Find the sum of all natural numbers between 100 and 1000 which are multiples of 5.

Answer 1

Here we will proceed by calculating the number of terms i.e. n by using the formula ${a_n} = a + \left( {n - 1} \right)d$. Also we will use the formula of sum of series in A.P. i.e. ${S_n} = \dfrac{n}{2}\left[ {2a + \left( {n - 1} \right)d} \right]$.

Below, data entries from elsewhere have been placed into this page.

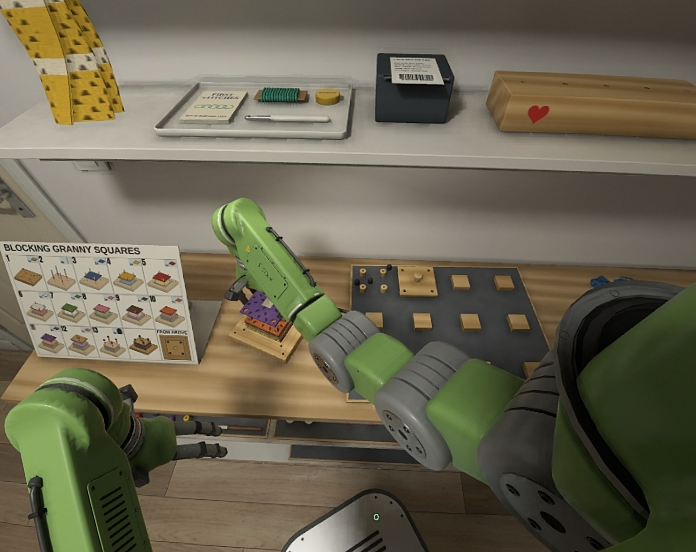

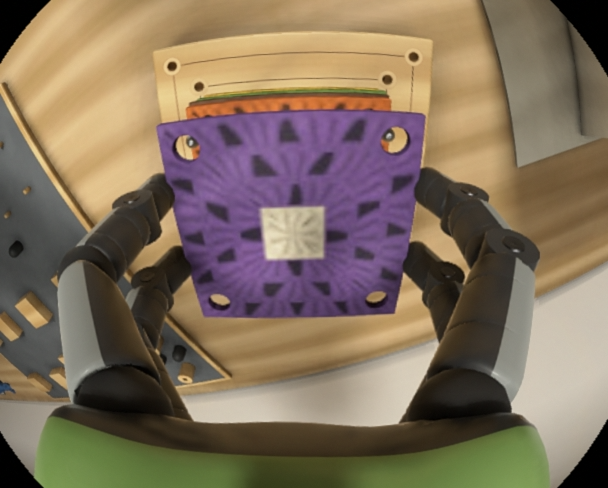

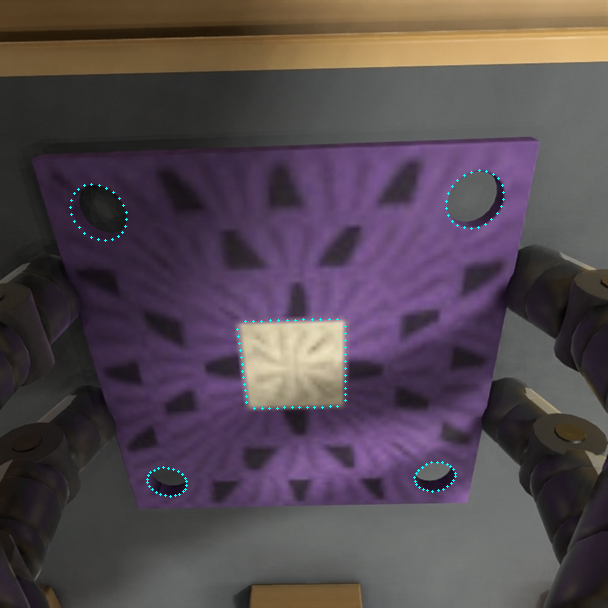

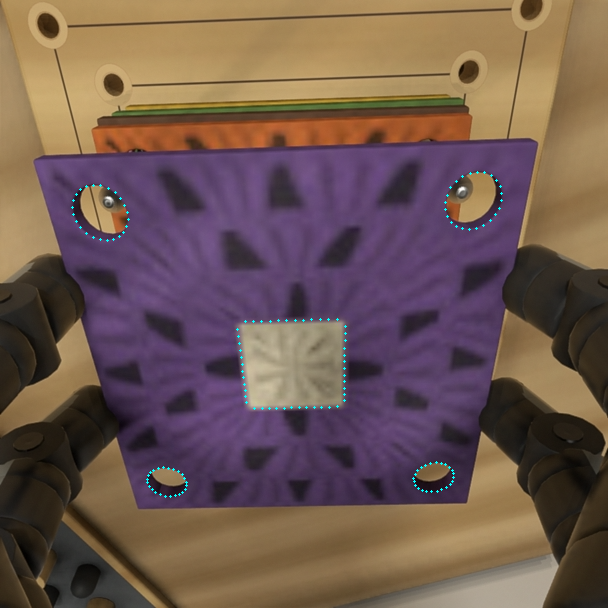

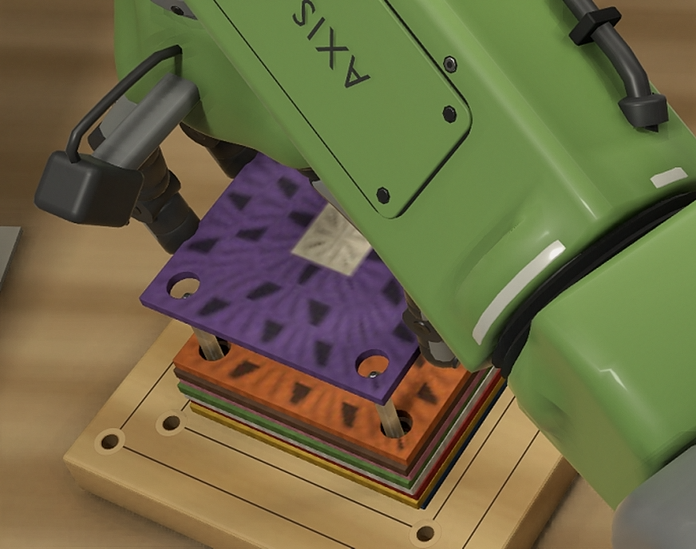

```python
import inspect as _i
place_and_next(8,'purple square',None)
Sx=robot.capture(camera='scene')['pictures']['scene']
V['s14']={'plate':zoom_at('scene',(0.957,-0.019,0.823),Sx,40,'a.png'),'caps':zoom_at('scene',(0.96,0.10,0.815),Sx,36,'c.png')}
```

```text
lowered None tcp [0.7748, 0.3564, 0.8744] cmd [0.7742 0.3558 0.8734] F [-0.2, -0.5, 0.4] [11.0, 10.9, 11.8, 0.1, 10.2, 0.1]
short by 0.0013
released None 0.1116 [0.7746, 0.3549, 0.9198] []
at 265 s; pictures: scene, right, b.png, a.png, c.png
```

Complete step-by-step answer:
Arithmetic Progression- An arithmetic progression is a sequence of numbers such that the difference of any two successive members is a constant.
Now we know that the natural numbers lying between 100 and 1000 which are multiples of 5 are 105, 110, …., 995.
Since this sequence forms Arithmetic progression.
Here First term, a = 105
Common difference, d = 5
Using A.P formula,
We get a + (n-1) d = 995
Now we will substitute the values of a and d in the formula,
We get,
105 + (n-1) 5 = 995
Or (n-1) 5 = 995 – 105 = 890
Or n-1 = 178
Or n = 179
$\therefore$ We got n, now we will find sum using the given below formula-
$\Rightarrow$ ${S_n}$ = $\dfrac{n}{2}\left[ {2a + \left( {n - 1} \right)d} \right]$
Now we will substitute the values into the formula-
$\Rightarrow {S_n} = \dfrac{{179}}{2}\left[ {2 \times 105 + \left( {179 - 1} \right)5} \right]$

$= \dfrac{{179}}{2}\left[ {2 \times 105 + 178 \times 5} \right]$
$= 179\left[ {105 + 445} \right]$
Or ${S_n} = 179 \times 550$
Or ${S_n} = 98450$

Note: While solving this question, we can also use another method like instead of calculating directly the sum of natural numbers i.e.100 to 1000 which are multiples of 5, we can find sum of natural numbers from 100 to 2000 which are multiples of 5 and then subtract the sum of natural numbers above 1000 to 2000 which are multiples of 5. Hence we will get the sum of natural numbers i.e. 100 to 1000 which are multiples of 5.